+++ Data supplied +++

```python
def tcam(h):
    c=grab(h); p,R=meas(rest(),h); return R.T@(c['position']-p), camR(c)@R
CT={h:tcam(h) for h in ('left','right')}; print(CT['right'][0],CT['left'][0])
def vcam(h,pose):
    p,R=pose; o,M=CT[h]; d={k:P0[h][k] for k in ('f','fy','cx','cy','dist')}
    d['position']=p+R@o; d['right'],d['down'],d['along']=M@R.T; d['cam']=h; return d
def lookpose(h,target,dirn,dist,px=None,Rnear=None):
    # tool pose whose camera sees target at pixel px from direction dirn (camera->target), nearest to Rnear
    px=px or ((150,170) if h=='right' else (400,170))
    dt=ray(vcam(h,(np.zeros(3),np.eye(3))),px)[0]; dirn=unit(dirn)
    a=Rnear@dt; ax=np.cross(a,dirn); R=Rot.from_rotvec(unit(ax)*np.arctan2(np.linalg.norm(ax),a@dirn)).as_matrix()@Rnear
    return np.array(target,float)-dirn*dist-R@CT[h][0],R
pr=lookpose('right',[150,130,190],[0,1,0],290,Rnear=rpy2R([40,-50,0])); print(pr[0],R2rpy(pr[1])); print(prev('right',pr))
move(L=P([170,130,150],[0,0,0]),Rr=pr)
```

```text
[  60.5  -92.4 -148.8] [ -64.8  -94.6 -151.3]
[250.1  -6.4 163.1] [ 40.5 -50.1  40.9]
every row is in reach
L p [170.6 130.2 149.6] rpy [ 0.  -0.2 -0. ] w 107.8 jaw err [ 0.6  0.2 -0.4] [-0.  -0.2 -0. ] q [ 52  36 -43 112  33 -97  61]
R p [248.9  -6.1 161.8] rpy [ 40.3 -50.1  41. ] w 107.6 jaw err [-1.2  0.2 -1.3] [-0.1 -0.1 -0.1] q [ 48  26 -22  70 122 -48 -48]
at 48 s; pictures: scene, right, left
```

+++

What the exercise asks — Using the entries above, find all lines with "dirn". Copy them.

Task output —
def lookpose(h,target,dirn,dist,px=None,Rnear=None):
    # tool pose whose camera sees target at pixel px from direction dirn (camera->target), nearest to Rnear
    dt=ray(vcam(h,(np.zeros(3),np.eye(3))),px)[0]; dirn=unit(dirn)
    a=Rnear@dt; ax=np.cross(a,dirn); R=Rot.from_rotvec(unit(ax)*np.arctan2(np.linalg.norm(ax),a@dirn)).as_matrix()@Rnear
    return np.array(target,float)-dirn*dist-R@CT[h][0],R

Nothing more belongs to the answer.